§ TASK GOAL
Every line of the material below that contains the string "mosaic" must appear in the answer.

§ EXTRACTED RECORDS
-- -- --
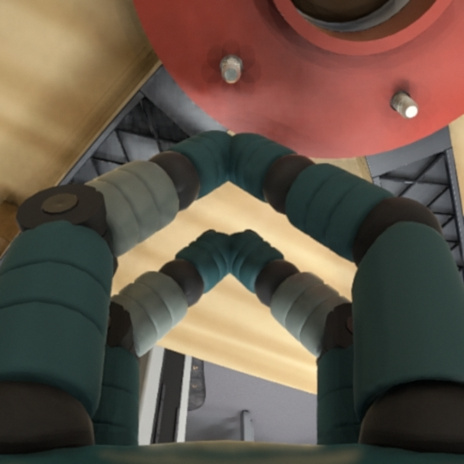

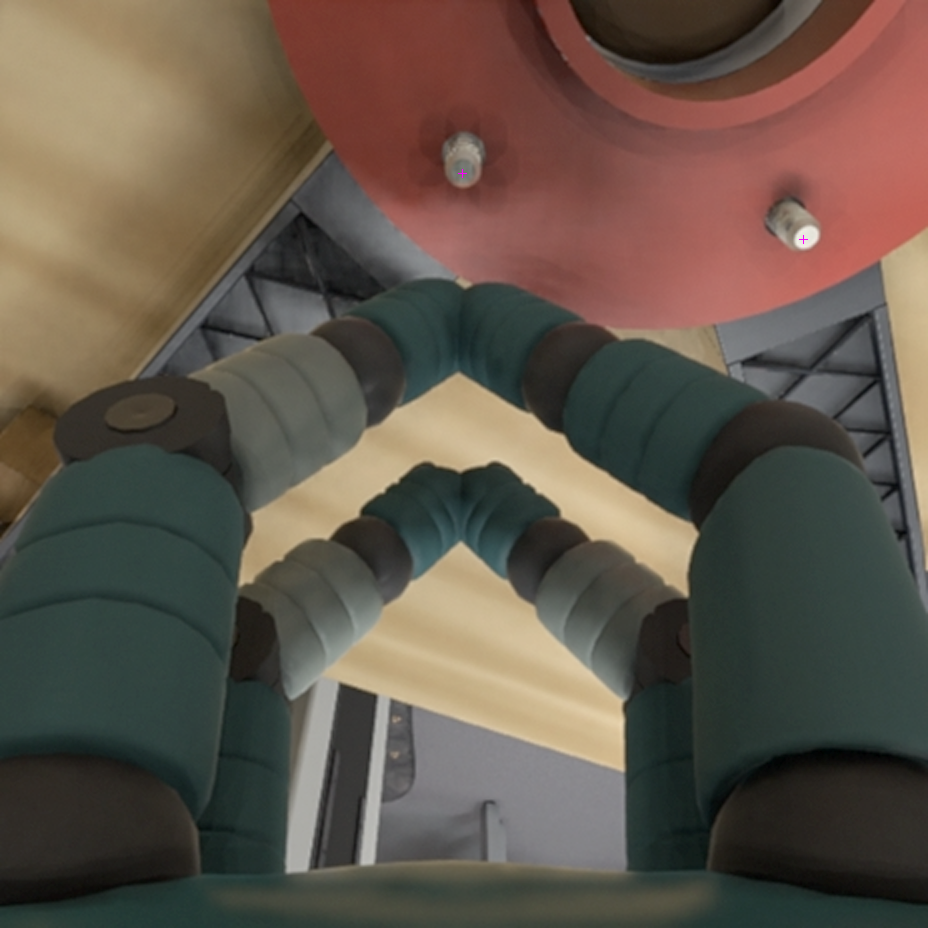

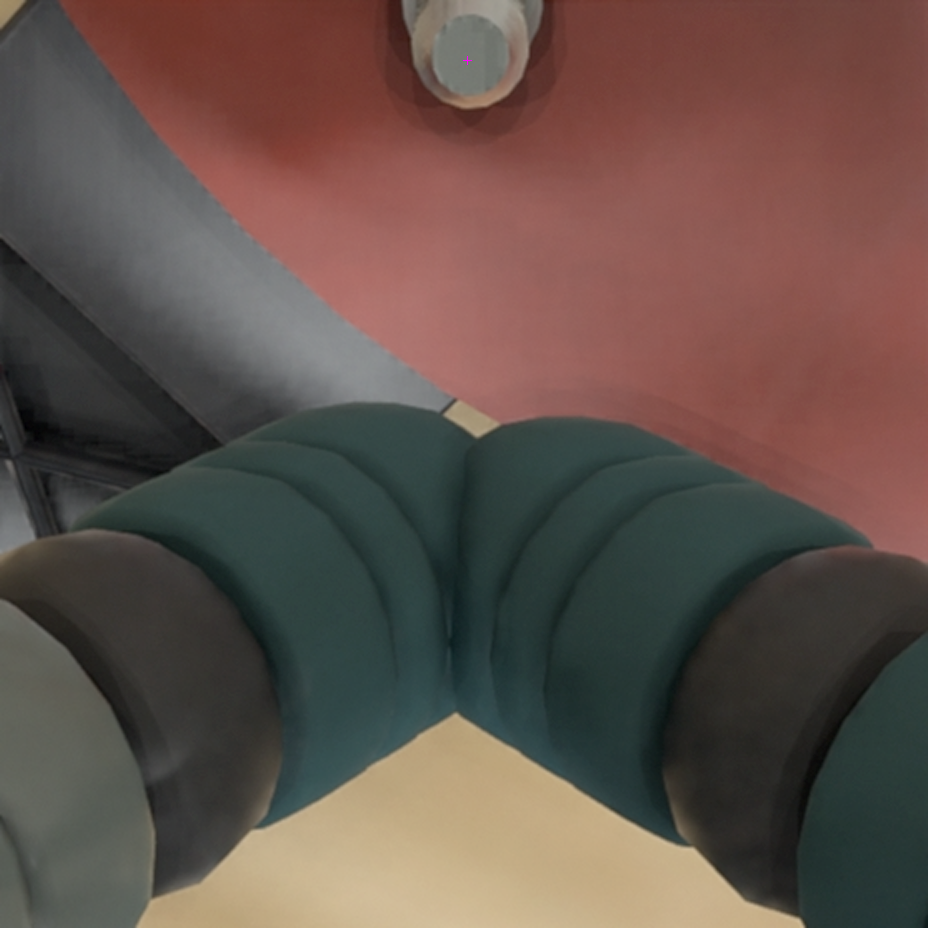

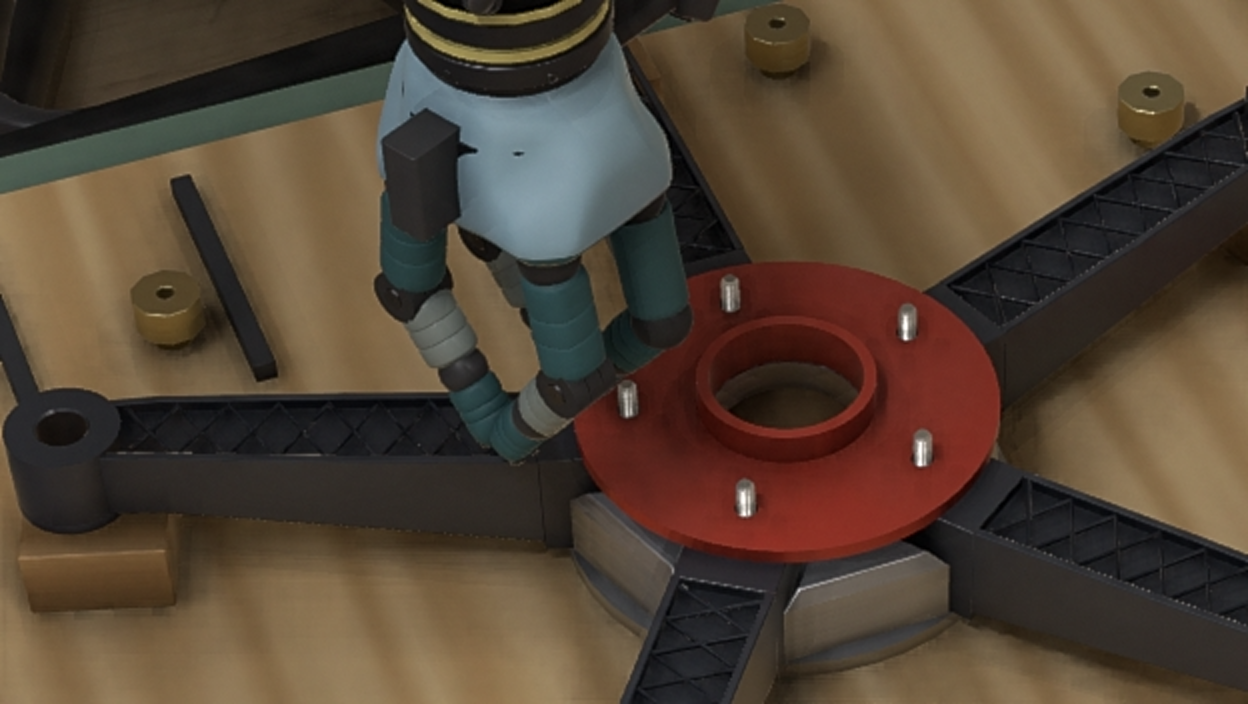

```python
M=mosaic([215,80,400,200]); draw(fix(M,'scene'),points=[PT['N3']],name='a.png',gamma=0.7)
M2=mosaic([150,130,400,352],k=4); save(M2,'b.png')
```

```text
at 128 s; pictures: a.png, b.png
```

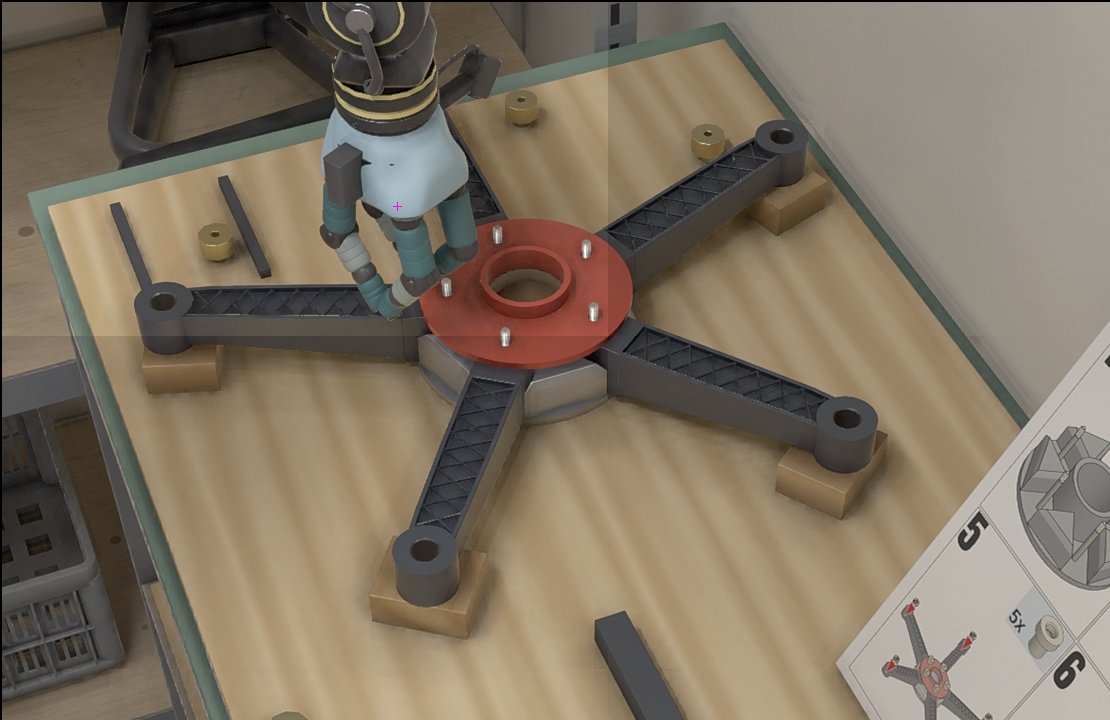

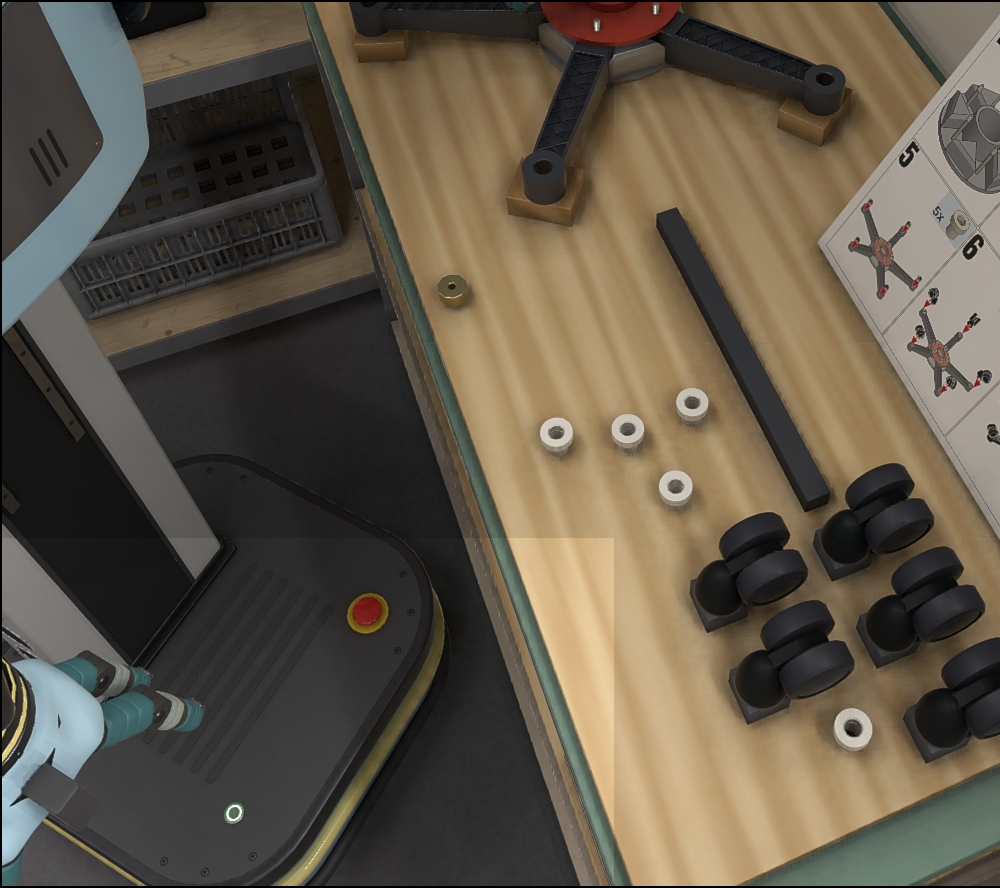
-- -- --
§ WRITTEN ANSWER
M=mosaic([215,80,400,200]); draw(fix(M,'scene'),points=[PT['N3']],name='a.png',gamma=0.7)
M2=mosaic([150,130,400,352],k=4); save(M2,'b.png')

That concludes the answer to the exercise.